防音壁Bと同Dの間隙部分に高さ約2.55メートル,幅8.154メートルの防音壁(以下「防音壁C」という)を設置した。これに67万8770円を要した。

(ウ) 第3回工事(平成10年7月)

防音壁Dに接して南側に,高さ4.5メートル,幅8メートルの防音壁(以下「防音壁G」という)を設置した。これに102万9000円を要した。

(エ) 第4回工事(平成12年6月)

防音壁Cに接して南側に,高さ4.33メートル,幅8.154メートルの防音壁(以下「防音壁F」という)を設置した。これに110万2500円を要した。

(4)  騒音に関する公法上の基準

ア 原告方居宅及び被告高校が存在する地域は,都市計画において,第2種住居地域と定められている。

イ 騒音規制法

(ア) 騒音規制法は,都道府県知事に対し,騒音を防止することにより住民の生活環境を保全する必要があると認める地域を,特定工場等〔特定施設(工場又は事業場に設置される施設のうち,著しい騒音を発生する施設であって政令で定めるもの)を設置する工場又は事業場〕において発生する騒音及び特定建設作業に伴って発生する騒音について規制する地域として指定すること,地域を指定するときは,環境大臣が定める基準の範囲内で,時間及び区域の区分ごとの規制基準を定めることを義務づけている(同法3条1項,4条1項)。

(イ) これを受けて,昭和43年11月27日厚生省・農林省・通商産業省・運輸省告示1号「特定工場等において発生する騒音の規制に関する基準」は,騒音の規制に関する基準を,「デシベル」を単位として,区域の区分,時間の区分毎に定めているが,その外,騒音の測定方法等について,次のとおり定めている。

a デシベルとは,計量法(平成4年法律第51号)別表第2に定める音圧レベルの計量単位をいう。

b 騒音の測定は,計量法71条の条件に合格した騒音計を用いて行う。

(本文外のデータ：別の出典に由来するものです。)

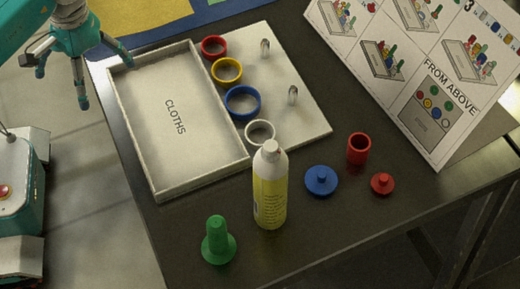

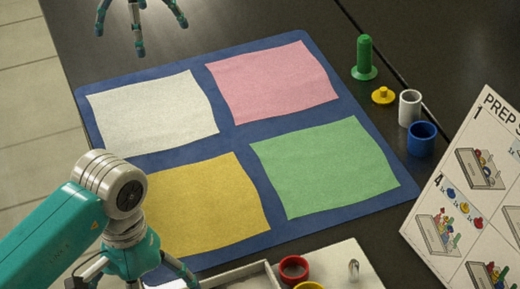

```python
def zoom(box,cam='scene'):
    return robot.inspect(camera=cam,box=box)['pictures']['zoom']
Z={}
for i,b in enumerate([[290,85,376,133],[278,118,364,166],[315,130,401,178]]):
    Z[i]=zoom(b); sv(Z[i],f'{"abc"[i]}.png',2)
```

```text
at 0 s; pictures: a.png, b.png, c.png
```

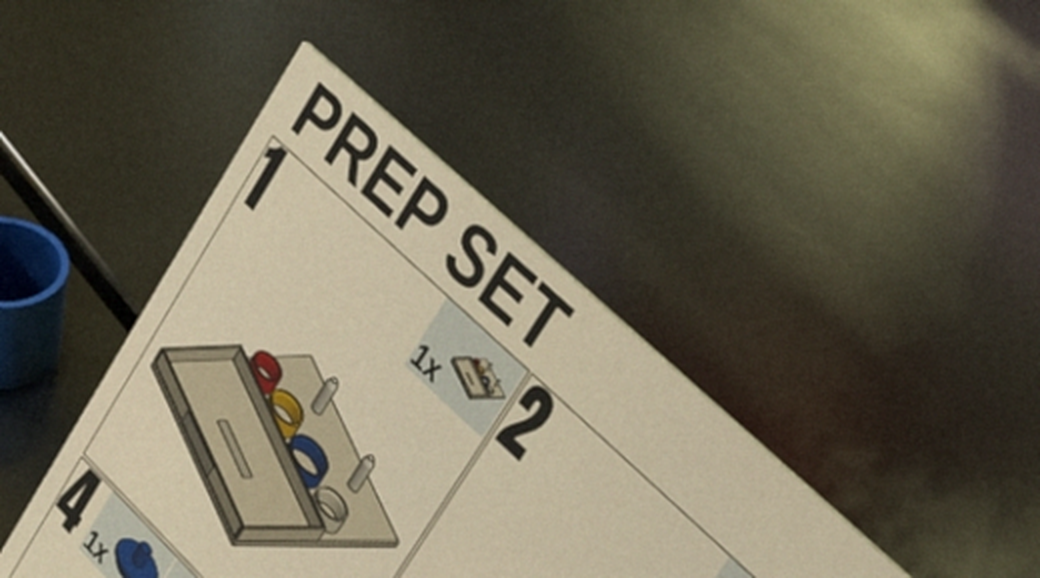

この場合において,周波数補正回路はA特性を,動特性は速い動特性(FAST)を用いることとする。

c 騒音の測定方法は,当分の間,日本工業規格Z8731に定める騒音レベル測定方法によるものとし,騒音の大きさの決定は,次のとおりとする。

(a) 騒音計の指示値が変動せず,又は変動が少ない場合は,その指示値とする。

(b) 騒音計の指示値が周期的又は間欠的に変動し,その指示値の最大値がおおむね一定の場合は,その変動ごとの指示値の最大値の平均値とする。

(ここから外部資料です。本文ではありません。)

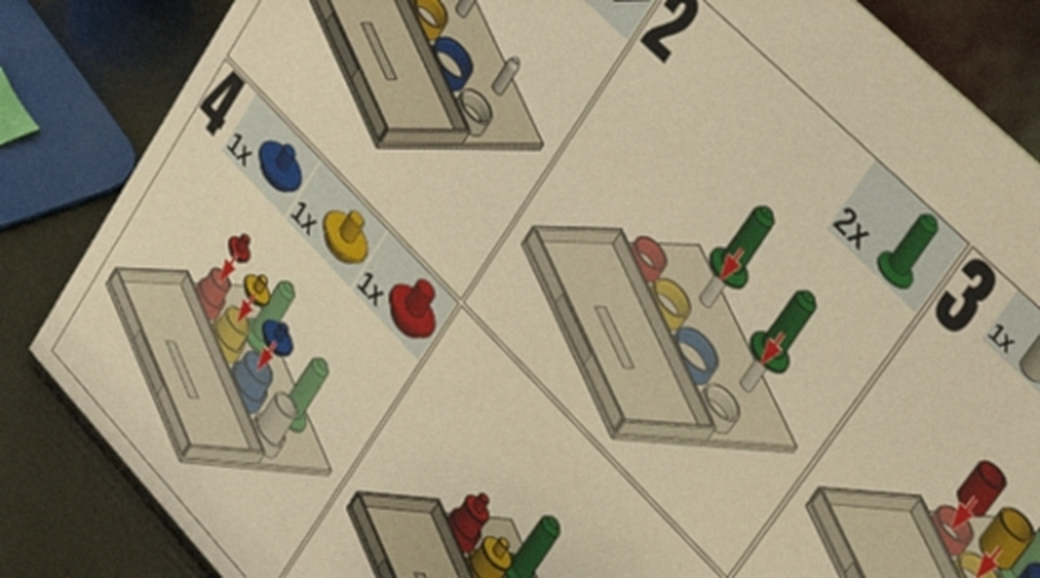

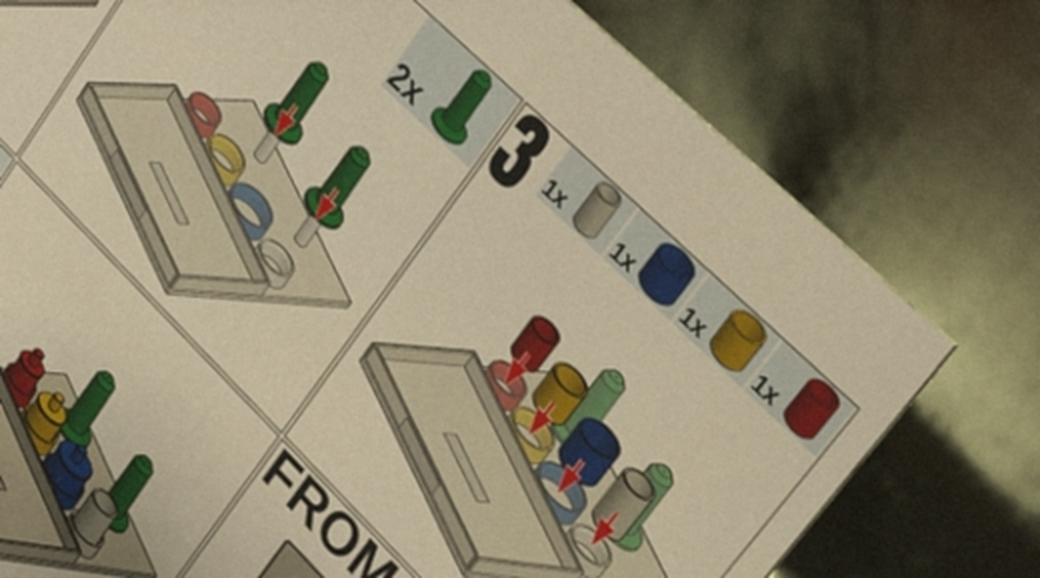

(c) 騒音計の指示値が不規則かつ大幅に変動する場合は,測定値の90パーセントレンジの上端の数値とする。

(d) 騒音計の指示値が周期的又は間欠的に変動し,その指示値の最大値が一定でない場合は,その変動ごとの指示値の最大値の90パーセントレンジの上端の数値とする。

(ウ) 京都府知事は,平成12年8月18日京都府告示第500号「騒音規制法に基づく地域の指定」において,向日市のうち,都市計画法8条1項1号に掲げる用途地域として定められた区域を,騒音規制法3条1項の規制区域として指定しており,また,昭和45年5月1日京都府告示第250号「指定された地域における規制基準」において,第2種住居地域を第2種区域(住居の用に供されているため,静穏の保持を必要とする区域)とし,第2種区域の規制基準を,昼間(午前8時から午後6時まで)は50デシベル,朝・夕(午前6時から午前8時まで,午後6時から午後10時まで)は45デシベル,夜間(午後10時から午前6時まで)は40デシベルと定めるとともに,第2種区域内に所在する学校教育法(昭和22年法律第26号)第1条に規定する学校等の敷地の周囲50メートルの区域内における規制基準は,昼間及び朝・夕について,上記値から5デシベルを減じた値とする旨を定めている。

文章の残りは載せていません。